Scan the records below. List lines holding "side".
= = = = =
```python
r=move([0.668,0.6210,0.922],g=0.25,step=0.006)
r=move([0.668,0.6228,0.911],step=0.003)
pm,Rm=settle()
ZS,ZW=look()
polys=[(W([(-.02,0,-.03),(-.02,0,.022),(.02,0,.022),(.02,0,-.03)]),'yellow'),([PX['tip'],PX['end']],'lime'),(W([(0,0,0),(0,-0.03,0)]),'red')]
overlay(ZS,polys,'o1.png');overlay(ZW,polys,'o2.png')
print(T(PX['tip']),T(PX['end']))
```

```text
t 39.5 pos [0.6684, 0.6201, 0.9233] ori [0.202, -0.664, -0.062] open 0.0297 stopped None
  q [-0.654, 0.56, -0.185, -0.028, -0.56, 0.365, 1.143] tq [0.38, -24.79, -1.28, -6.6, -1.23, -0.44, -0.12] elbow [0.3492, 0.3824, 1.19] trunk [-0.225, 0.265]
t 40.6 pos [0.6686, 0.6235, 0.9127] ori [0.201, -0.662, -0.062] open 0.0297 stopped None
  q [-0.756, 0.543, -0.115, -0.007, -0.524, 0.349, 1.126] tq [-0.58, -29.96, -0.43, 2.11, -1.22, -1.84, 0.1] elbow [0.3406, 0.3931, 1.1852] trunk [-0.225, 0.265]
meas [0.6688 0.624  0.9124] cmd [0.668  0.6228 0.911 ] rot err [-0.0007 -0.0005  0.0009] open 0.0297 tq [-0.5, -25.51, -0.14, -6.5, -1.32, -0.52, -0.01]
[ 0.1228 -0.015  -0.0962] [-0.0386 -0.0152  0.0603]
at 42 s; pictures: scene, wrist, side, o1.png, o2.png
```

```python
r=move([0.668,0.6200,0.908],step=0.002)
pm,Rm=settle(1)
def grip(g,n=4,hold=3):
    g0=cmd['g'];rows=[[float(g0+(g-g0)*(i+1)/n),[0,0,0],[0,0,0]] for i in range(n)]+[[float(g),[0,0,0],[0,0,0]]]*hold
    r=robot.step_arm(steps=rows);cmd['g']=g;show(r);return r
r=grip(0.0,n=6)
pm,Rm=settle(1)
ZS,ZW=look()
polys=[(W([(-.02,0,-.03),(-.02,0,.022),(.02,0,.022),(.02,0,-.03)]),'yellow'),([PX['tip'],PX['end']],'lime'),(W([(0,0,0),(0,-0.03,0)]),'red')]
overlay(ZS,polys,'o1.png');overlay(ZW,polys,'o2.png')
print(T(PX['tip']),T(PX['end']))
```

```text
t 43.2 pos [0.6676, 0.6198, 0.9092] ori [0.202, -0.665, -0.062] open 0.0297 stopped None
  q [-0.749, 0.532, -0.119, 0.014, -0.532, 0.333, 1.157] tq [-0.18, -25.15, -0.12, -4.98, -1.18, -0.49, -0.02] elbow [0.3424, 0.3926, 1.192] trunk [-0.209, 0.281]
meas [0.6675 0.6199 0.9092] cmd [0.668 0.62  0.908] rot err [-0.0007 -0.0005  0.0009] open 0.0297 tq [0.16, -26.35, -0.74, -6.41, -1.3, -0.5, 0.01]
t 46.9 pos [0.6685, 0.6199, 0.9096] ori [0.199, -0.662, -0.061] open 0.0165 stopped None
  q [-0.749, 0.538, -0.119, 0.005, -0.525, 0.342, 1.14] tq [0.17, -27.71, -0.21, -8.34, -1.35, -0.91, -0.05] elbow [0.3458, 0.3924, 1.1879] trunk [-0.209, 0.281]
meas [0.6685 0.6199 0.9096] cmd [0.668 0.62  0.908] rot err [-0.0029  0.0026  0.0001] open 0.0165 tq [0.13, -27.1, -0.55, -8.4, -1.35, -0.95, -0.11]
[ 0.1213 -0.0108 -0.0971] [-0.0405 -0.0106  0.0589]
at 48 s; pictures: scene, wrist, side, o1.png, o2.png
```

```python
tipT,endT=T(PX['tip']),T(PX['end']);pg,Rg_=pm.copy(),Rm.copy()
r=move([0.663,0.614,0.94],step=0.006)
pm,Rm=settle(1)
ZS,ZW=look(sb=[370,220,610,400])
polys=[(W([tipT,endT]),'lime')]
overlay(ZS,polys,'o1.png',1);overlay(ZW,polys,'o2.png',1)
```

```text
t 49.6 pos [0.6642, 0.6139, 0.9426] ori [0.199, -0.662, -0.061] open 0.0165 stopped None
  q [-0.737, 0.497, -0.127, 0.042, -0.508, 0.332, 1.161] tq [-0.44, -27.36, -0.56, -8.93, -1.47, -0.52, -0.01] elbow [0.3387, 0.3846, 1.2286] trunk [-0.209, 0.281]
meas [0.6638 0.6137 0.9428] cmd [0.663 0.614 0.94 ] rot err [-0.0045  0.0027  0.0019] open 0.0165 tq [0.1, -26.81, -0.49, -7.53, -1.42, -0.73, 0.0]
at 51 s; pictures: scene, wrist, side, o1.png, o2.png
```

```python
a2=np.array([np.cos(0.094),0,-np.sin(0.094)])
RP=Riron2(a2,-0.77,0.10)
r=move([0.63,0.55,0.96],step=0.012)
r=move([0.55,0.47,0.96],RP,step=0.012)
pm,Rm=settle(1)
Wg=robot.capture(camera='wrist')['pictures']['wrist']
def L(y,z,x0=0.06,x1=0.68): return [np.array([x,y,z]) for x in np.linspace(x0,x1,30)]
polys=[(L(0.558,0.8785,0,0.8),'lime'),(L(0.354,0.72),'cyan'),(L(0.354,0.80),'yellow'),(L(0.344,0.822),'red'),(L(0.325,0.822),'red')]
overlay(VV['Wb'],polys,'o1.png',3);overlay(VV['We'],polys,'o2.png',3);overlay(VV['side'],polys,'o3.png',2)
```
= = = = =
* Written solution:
at 42 s; pictures: scene, wrist, side, o1.png, o2.png
at 48 s; pictures: scene, wrist, side, o1.png, o2.png
at 51 s; pictures: scene, wrist, side, o1.png, o2.png
overlay(VV['Wb'],polys,'o1.png',3);overlay(VV['We'],polys,'o2.png',3);overlay(VV['side'],polys,'o3.png',2)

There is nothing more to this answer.